I previously thought that too – that we should figure out the correct interfaces and write good migration documentation and tools and get all the breaking changes over with in one go – but the end result was that this work stalled out for years because there’s a lot of API design and implementation work to get things to a good state: we need to decide which things should be global or per‐user; we need to decide what should stay in nix-darwin and what should be deduplicated with Home Manager; for things like our system.defaults options, they’re currently not fully declarative in the way that Nix‐managed options should be, so if we’re breaking everyone’s configuration then we ought to make that important breaking change at the same time; and so on.

If we tried to do it all at once, this work would have spent even longer in development hell and be unreviewably big. For the longest time i wasn’t sure how to resolve that, but after discussing on Matrix I realized that introducing a system.primaryUser option, though strange from an interface design perspective, would allow us to minimize the breaking changes in the first phase: the only required change for the vast majority of users should be having to set system.primaryUser = "username"; in their configuration, which I think is an acceptable level of fuss for the improvement in internal architecture and coherent model it gives us, and allows people who want a truly user‐agnostic system manager to opt for that world now at the expense of reduced functionality.

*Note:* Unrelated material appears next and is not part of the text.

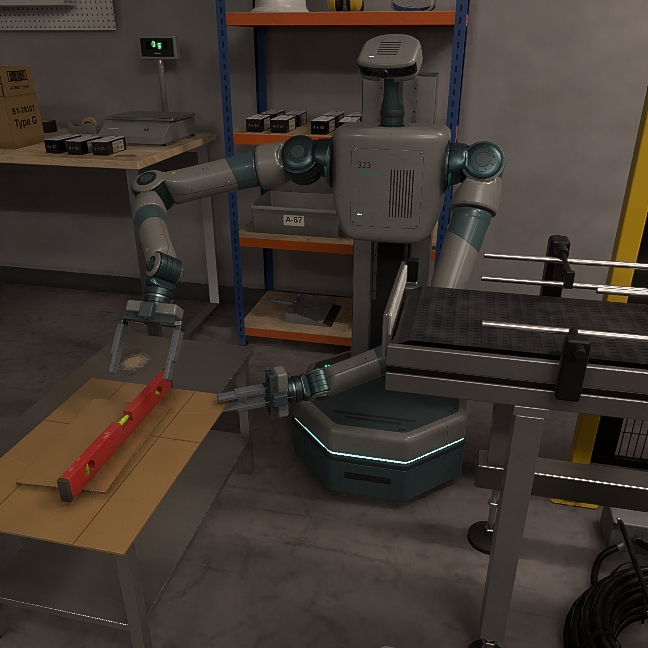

That takes the pressure off any major interface renovations and lets us work on them independently and batch them up as we see fit.

In the case of Homebrew, homebrew.user defaults to the primary user, so it’s purely a bonus for people who want to use Homebrew without setting system.primaryUser (or to use a different user entirely for Homebrew, I suppose).

This adds an optional explicit `homebrew.user` option that allows users
to avoid setting `system.primaryUser`, partly as a proof of concept
of what the interfaces should look like in the future. Homebrew only
officially support one global installation, so a singleton matches
upstream’s expectations; in practice, it may be useful for us to
nest this into `users.users.*.homebrew` instead, at the expense of
being an unsupported setup if used to its full potential. Since
that would be a breaking change to the inteface anyway, I think
adding `homebrew.user` for now is acceptable. (I think one native
Apple Silicon and one Rosetta 2 Homebrew installation – under
`/opt/homebrew` and `/usr/local` respectively – may be exceptions
to this lack of upstream support, but that would be complicated to
support even with `users.users.*.homebrew`.)

I’m not entirely sure where in system activation this should
go. Probably after the user defaults and launch agents stuff, to match
the existing logic in user activation, and I lean towards doing it
as late as possible; too early and we might not have the users and
groups required to bootstrap a Homebrew installation set up, but
as Homebrew installations could be fiddly and fail, doing it in the
middle could leave a partially‐activated system.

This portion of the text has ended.